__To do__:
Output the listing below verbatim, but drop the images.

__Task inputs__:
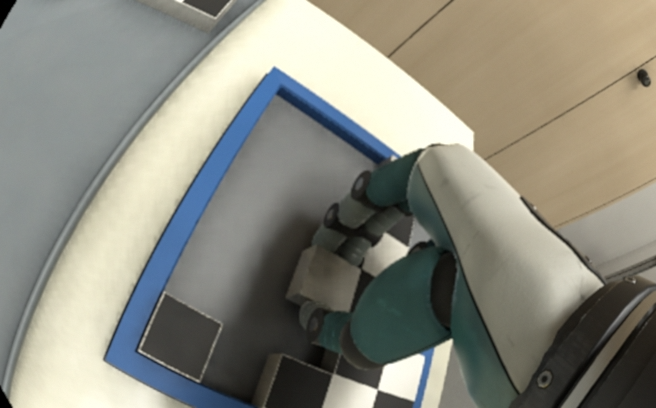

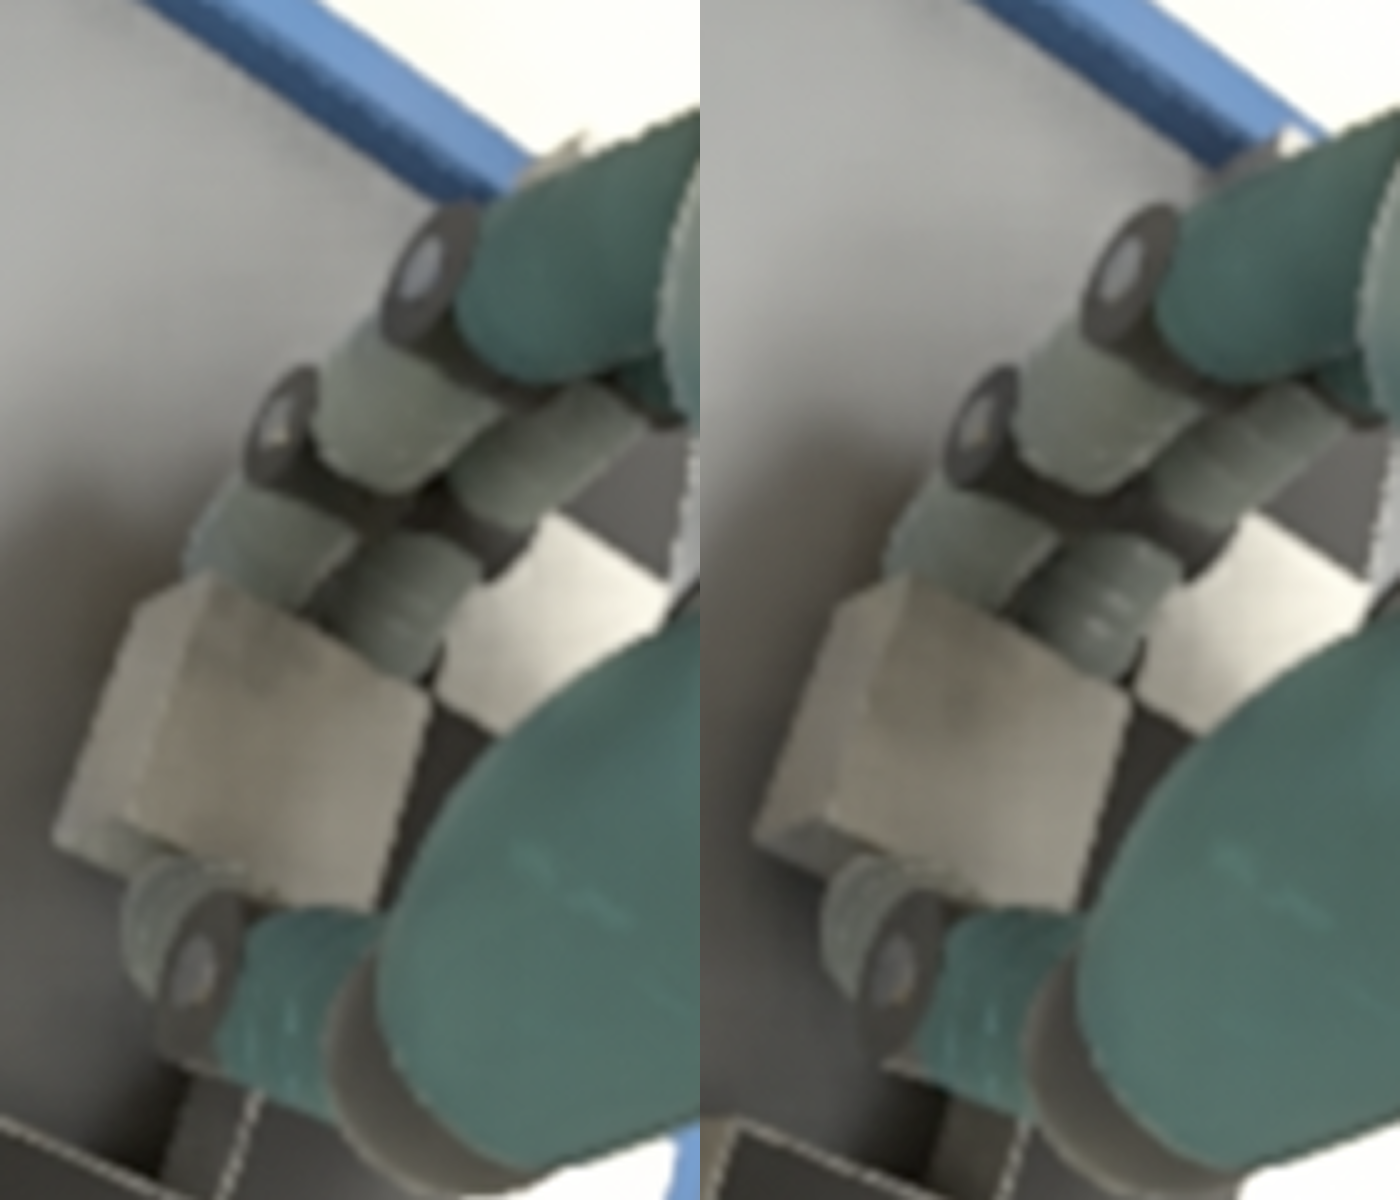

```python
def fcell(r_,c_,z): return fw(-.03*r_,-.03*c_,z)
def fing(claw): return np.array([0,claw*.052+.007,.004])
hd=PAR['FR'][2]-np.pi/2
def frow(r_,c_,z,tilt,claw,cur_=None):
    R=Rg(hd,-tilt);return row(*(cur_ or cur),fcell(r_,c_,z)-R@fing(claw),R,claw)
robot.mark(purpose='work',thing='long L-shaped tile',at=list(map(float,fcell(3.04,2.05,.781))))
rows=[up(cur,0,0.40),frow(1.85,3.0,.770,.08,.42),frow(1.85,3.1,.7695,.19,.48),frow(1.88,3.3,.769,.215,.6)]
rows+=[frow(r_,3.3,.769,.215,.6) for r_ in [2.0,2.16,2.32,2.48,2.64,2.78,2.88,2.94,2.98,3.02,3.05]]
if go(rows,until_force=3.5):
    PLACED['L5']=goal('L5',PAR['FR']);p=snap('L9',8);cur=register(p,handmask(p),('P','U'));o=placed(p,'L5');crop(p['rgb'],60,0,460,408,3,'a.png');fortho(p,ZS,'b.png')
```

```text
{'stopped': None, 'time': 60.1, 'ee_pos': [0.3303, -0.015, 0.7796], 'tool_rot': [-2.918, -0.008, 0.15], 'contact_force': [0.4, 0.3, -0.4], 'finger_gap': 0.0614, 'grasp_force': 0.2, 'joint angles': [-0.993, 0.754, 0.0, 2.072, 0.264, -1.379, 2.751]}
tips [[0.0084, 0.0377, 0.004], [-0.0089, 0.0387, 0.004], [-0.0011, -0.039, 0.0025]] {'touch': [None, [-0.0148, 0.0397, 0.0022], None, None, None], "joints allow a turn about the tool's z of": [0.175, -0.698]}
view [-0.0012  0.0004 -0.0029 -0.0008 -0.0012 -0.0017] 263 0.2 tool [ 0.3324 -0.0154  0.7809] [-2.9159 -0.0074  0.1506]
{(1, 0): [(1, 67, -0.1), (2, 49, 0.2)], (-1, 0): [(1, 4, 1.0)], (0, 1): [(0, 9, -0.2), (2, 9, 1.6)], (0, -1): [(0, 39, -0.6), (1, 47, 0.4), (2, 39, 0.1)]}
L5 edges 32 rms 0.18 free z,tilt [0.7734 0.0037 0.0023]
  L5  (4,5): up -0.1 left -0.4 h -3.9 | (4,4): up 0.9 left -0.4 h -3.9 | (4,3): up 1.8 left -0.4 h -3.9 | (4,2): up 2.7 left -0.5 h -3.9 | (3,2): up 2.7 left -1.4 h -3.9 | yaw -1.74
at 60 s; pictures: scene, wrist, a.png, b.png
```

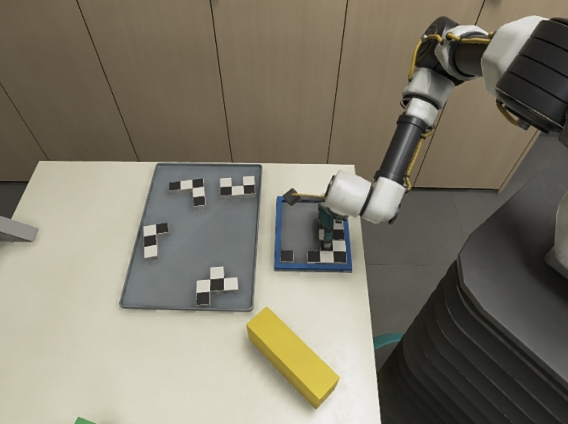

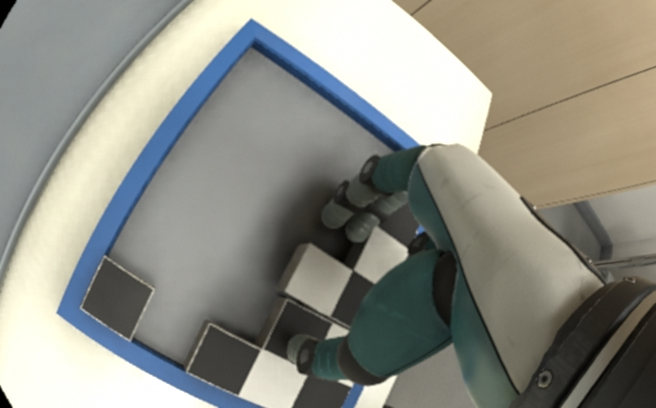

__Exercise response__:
```python
def fcell(r_,c_,z): return fw(-.03*r_,-.03*c_,z)
def fing(claw): return np.array([0,claw*.052+.007,.004])
hd=PAR['FR'][2]-np.pi/2
def frow(r_,c_,z,tilt,claw,cur_=None):
    R=Rg(hd,-tilt);return row(*(cur_ or cur),fcell(r_,c_,z)-R@fing(claw),R,claw)
robot.mark(purpose='work',thing='long L-shaped tile',at=list(map(float,fcell(3.04,2.05,.781))))
rows=[up(cur,0,0.40),frow(1.85,3.0,.770,.08,.42),frow(1.85,3.1,.7695,.19,.48),frow(1.88,3.3,.769,.215,.6)]
rows+=[frow(r_,3.3,.769,.215,.6) for r_ in [2.0,2.16,2.32,2.48,2.64,2.78,2.88,2.94,2.98,3.02,3.05]]
if go(rows,until_force=3.5):
    PLACED['L5']=goal('L5',PAR['FR']);p=snap('L9',8);cur=register(p,handmask(p),('P','U'));o=placed(p,'L5');crop(p['rgb'],60,0,460,408,3,'a.png');fortho(p,ZS,'b.png')
```

```text
{'stopped': None, 'time': 60.1, 'ee_pos': [0.3303, -0.015, 0.7796], 'tool_rot': [-2.918, -0.008, 0.15], 'contact_force': [0.4, 0.3, -0.4], 'finger_gap': 0.0614, 'grasp_force': 0.2, 'joint angles': [-0.993, 0.754, 0.0, 2.072, 0.264, -1.379, 2.751]}
tips [[0.0084, 0.0377, 0.004], [-0.0089, 0.0387, 0.004], [-0.0011, -0.039, 0.0025]] {'touch': [None, [-0.0148, 0.0397, 0.0022], None, None, None], "joints allow a turn about the tool's z of": [0.175, -0.698]}
view [-0.0012  0.0004 -0.0029 -0.0008 -0.0012 -0.0017] 263 0.2 tool [ 0.3324 -0.0154  0.7809] [-2.9159 -0.0074  0.1506]
{(1, 0): [(1, 67, -0.1), (2, 49, 0.2)], (-1, 0): [(1, 4, 1.0)], (0, 1): [(0, 9, -0.2), (2, 9, 1.6)], (0, -1): [(0, 39, -0.6), (1, 47, 0.4), (2, 39, 0.1)]}
L5 edges 32 rms 0.18 free z,tilt [0.7734 0.0037 0.0023]
  L5  (4,5): up -0.1 left -0.4 h -3.9 | (4,4): up 0.9 left -0.4 h -3.9 | (4,3): up 1.8 left -0.4 h -3.9 | (4,2): up 2.7 left -0.5 h -3.9 | (3,2): up 2.7 left -1.4 h -3.9 | yaw -1.74
at 60 s; pictures: scene, wrist, a.png, b.png
```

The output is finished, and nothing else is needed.